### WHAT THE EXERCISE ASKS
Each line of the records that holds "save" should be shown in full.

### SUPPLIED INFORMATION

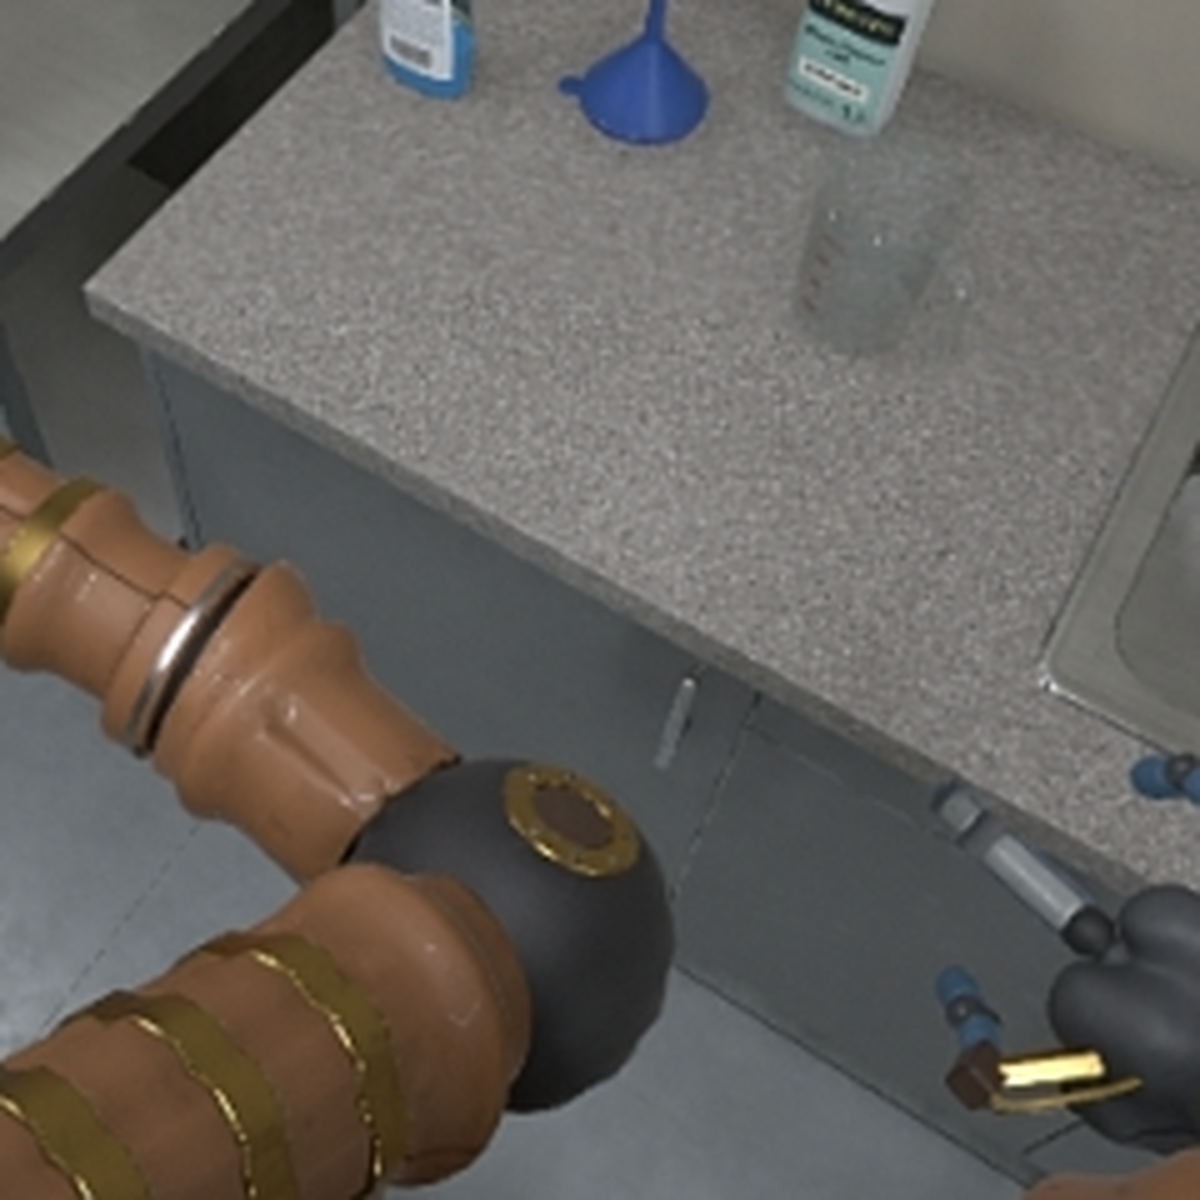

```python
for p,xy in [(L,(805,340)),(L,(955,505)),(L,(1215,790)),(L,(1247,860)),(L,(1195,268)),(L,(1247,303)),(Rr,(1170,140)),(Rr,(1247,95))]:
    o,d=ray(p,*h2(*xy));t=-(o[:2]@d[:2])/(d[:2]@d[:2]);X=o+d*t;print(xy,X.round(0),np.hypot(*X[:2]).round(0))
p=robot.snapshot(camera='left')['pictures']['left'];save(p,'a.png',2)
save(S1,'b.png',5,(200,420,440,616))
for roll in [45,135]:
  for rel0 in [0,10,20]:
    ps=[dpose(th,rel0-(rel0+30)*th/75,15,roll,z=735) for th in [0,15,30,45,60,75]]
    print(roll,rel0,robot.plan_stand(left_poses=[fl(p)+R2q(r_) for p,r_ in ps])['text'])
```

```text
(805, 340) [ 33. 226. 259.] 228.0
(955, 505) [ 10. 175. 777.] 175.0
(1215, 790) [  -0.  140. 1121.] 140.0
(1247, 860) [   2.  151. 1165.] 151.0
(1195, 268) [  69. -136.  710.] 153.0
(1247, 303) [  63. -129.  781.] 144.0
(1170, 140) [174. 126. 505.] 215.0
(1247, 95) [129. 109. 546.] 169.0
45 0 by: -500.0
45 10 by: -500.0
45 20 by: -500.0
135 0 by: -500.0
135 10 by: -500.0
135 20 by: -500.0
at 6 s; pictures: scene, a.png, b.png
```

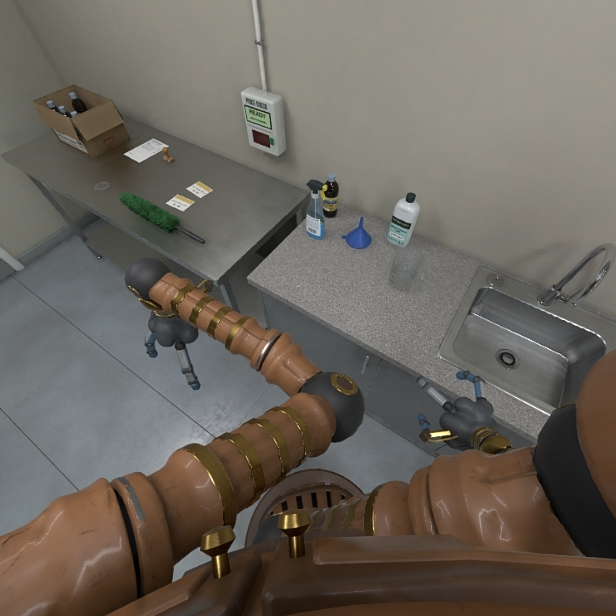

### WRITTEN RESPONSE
p=robot.snapshot(camera='left')['pictures']['left'];save(p,'a.png',2)
save(S1,'b.png',5,(200,420,440,616))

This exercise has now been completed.